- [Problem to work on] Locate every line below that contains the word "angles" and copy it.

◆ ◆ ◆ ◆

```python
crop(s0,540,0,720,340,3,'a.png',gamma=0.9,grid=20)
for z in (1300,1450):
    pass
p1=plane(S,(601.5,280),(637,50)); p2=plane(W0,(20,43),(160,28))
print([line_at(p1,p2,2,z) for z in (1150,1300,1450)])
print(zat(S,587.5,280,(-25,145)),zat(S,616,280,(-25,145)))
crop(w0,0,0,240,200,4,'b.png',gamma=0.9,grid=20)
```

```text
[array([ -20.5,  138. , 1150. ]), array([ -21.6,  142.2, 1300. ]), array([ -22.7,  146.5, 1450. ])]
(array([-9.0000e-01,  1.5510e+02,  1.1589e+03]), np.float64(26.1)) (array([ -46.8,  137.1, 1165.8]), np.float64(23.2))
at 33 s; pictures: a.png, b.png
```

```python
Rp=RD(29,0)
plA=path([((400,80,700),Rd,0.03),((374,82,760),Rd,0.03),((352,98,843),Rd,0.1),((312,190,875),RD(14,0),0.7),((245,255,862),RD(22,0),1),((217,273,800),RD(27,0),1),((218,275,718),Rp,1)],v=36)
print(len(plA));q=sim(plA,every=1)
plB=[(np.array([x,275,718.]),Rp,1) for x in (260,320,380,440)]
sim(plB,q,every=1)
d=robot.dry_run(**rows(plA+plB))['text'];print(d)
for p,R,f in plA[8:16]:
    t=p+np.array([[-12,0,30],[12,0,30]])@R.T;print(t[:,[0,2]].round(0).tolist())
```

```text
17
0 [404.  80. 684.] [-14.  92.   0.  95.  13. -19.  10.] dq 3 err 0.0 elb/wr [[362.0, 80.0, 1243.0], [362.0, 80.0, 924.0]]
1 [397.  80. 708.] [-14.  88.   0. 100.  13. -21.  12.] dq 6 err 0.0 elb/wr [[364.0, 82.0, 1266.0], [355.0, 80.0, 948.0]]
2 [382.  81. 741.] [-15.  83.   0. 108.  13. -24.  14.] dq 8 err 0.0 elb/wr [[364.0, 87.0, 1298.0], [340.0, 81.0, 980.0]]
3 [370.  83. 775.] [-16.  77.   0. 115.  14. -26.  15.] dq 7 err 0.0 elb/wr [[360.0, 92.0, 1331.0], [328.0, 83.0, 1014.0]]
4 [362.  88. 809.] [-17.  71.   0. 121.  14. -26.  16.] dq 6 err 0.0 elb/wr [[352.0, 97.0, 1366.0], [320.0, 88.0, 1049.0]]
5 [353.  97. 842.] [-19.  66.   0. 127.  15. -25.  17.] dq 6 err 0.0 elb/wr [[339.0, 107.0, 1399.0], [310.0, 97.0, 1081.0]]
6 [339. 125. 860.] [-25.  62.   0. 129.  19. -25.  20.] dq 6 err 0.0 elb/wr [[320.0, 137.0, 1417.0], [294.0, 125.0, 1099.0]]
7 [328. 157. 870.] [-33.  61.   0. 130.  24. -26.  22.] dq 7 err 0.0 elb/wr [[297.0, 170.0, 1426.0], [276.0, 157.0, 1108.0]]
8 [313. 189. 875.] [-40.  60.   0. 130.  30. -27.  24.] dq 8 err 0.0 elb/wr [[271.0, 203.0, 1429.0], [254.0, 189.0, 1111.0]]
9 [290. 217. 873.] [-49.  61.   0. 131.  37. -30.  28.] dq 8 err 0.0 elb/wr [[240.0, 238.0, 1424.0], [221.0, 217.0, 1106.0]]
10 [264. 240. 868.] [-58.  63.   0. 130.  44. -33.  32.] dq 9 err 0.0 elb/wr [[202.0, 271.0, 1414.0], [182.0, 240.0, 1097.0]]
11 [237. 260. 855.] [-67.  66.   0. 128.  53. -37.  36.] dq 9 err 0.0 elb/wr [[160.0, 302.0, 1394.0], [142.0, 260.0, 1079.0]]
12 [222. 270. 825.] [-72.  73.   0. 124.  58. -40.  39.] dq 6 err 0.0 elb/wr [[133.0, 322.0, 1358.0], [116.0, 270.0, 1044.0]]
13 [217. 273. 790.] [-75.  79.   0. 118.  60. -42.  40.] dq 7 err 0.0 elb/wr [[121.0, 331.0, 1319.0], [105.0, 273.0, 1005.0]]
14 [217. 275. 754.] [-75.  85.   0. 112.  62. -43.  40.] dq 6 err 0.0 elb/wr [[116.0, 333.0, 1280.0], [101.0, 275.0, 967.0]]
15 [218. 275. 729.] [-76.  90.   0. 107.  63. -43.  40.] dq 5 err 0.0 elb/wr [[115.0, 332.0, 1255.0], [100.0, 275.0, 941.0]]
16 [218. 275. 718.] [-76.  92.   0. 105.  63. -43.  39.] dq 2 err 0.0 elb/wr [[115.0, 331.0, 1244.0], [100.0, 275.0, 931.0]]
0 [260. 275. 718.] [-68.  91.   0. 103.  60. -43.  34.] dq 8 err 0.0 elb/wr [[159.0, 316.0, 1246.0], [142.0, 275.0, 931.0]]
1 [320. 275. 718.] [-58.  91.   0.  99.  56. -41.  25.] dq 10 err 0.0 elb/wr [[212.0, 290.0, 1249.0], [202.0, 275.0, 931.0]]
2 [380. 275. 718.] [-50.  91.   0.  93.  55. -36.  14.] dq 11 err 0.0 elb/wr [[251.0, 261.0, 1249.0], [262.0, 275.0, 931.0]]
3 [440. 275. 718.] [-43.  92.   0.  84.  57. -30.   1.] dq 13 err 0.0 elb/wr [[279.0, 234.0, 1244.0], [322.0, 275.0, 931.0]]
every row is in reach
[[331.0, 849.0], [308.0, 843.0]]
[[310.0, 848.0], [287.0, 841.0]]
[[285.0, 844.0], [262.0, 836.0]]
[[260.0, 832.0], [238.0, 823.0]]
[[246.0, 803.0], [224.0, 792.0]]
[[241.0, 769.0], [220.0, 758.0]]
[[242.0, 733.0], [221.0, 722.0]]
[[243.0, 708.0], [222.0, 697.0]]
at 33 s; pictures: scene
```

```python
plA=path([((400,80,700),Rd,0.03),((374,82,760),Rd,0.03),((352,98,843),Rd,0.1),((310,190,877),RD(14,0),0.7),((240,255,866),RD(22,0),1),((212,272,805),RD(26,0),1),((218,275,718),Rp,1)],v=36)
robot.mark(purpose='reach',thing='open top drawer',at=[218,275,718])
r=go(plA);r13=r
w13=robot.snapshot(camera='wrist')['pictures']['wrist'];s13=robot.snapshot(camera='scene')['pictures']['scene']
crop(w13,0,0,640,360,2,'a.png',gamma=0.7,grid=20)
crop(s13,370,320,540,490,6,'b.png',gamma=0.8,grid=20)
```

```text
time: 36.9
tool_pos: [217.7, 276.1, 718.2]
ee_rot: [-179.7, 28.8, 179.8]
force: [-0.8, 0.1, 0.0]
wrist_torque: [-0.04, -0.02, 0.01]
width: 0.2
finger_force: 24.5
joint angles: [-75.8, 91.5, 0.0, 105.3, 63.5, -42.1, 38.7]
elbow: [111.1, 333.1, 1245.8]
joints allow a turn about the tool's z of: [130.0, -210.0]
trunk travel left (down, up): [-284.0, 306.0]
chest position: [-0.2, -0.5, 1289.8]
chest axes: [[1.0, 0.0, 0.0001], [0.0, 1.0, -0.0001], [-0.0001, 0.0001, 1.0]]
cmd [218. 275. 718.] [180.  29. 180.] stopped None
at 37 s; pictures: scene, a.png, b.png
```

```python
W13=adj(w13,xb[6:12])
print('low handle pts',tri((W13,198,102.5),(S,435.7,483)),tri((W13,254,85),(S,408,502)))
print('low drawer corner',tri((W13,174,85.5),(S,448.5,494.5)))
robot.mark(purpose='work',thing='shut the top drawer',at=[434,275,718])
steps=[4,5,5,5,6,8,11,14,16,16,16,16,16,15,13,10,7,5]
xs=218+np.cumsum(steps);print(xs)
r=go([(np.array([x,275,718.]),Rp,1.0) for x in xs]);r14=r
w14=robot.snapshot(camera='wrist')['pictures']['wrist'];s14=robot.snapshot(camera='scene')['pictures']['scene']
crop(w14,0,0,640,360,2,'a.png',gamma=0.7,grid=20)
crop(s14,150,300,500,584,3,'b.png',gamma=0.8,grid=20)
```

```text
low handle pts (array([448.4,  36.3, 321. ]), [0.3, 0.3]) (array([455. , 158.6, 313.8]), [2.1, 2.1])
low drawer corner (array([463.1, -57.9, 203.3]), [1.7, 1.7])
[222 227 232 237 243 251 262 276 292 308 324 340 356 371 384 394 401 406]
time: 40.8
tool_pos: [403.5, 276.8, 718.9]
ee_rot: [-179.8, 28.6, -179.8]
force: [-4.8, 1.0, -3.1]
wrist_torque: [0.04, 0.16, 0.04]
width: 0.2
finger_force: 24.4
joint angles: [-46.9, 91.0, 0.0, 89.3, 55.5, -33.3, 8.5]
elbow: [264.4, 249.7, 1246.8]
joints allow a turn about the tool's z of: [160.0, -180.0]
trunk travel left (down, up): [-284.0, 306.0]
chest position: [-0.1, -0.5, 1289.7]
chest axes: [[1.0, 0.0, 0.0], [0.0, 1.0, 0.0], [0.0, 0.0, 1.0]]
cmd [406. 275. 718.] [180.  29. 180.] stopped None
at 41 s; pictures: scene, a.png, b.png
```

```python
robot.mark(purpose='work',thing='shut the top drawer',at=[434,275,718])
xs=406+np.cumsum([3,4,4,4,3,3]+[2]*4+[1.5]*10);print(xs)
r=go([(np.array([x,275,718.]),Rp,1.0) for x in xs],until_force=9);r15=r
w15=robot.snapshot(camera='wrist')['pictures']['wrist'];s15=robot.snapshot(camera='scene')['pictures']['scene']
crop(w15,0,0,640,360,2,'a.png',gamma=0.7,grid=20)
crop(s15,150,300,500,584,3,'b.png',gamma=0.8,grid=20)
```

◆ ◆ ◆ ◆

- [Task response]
joint angles: [-75.8, 91.5, 0.0, 105.3, 63.5, -42.1, 38.7]
joint angles: [-46.9, 91.0, 0.0, 89.3, 55.5, -33.3, 8.5]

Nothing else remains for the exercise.